Presumably it's a reference to the fact several of the founders are Unit 8200 alumni, which is part of Israeli intelligence. It's not the same as Mossad, though.
As I understand it, Unit 8200 is the Israeli equivalent of the NSA, and Mossad is their CIA.
If you have a problem with Unit 8200 alumni, you’re going to have a difficult time buying commercially available security products. Palo Alto Networks, Armis, Checkpoint, and many others were either founded by or otherwise have former 8200 folks on staff. Then there’s crowdstrike, founded by a Russian. Or Fortinet, which was founded by Ken Xie (born in Beijing.)
I guess you could base your entire security stack on F Secure. Everyone loves the Finns.
Where do you see Wiz in the above list of products in the post I'm responding to?
In any case, as for wiz..., if companies want to stuff their secrets into a proprietary product that is controlled by intelligence officers of a hostile (as in a lack of respect for international law) foreign country, I don't care. I know I would not.
This thread is talking about Wiz. The comment you responded to was about the fact that security company founders often have intelligence community backgrounds and/or come from adversary states (from a US/European perspective.) It had nothing to do with VPN.
I can chose to what part of a comment I'll respond to. I responded to list of companies providing "VPN" software. Fortinet, paloalto/globalprotect, checkpoint,...
It's the only product I'm sometimes required to come in contact with from these companies. And also the only product of theirs that I inspected in any detail in Ghidra. And the only product of theirs that I have to defend my network against.
So I'm only interested in that aspect of their products. For everything else, all these security companies and their customers can devour each other, for all I care.
> The founders of CrowdStrike—George Kurtz, Dmitri Alperovitch, and Gregg Marston—do not have publicly documented personal connections to Israel. That's the first claim of yours I faield to verify so I won't bother with the rest.
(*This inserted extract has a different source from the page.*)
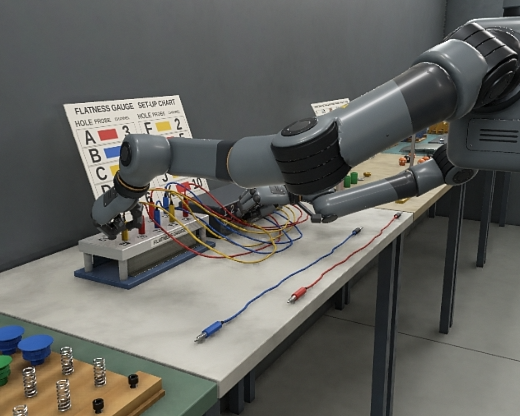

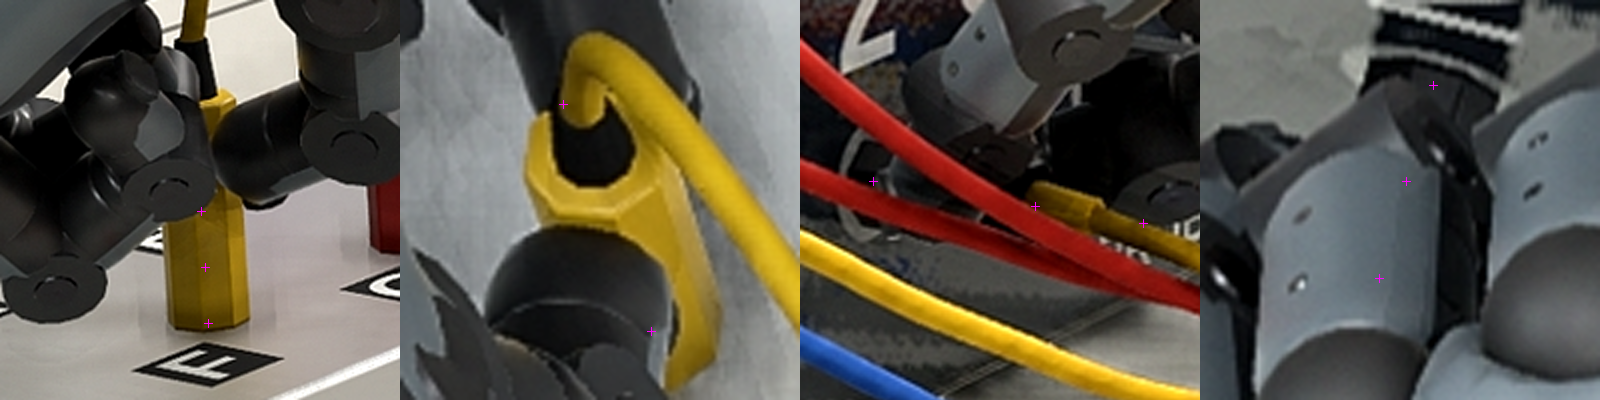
I realize reading is a very difficult skill to master, but maybe -- just maybe -- you couldn't verify that "claim" because I never made it.
I think parent was saying that if someone has a problem with Wiz being ex 8200, they would have problems buying cybersecurity solutions in general because the more established companies founders with foreign non-allies background.
That is clearly a false equivalence though. Being born in a country is qualitatively different to working in a military unit requiring security clearance.
So what? Technologies with military and intelligence origins become available to civilians all the time. That includes the Internet itself, which was originally sponsored by DARPA.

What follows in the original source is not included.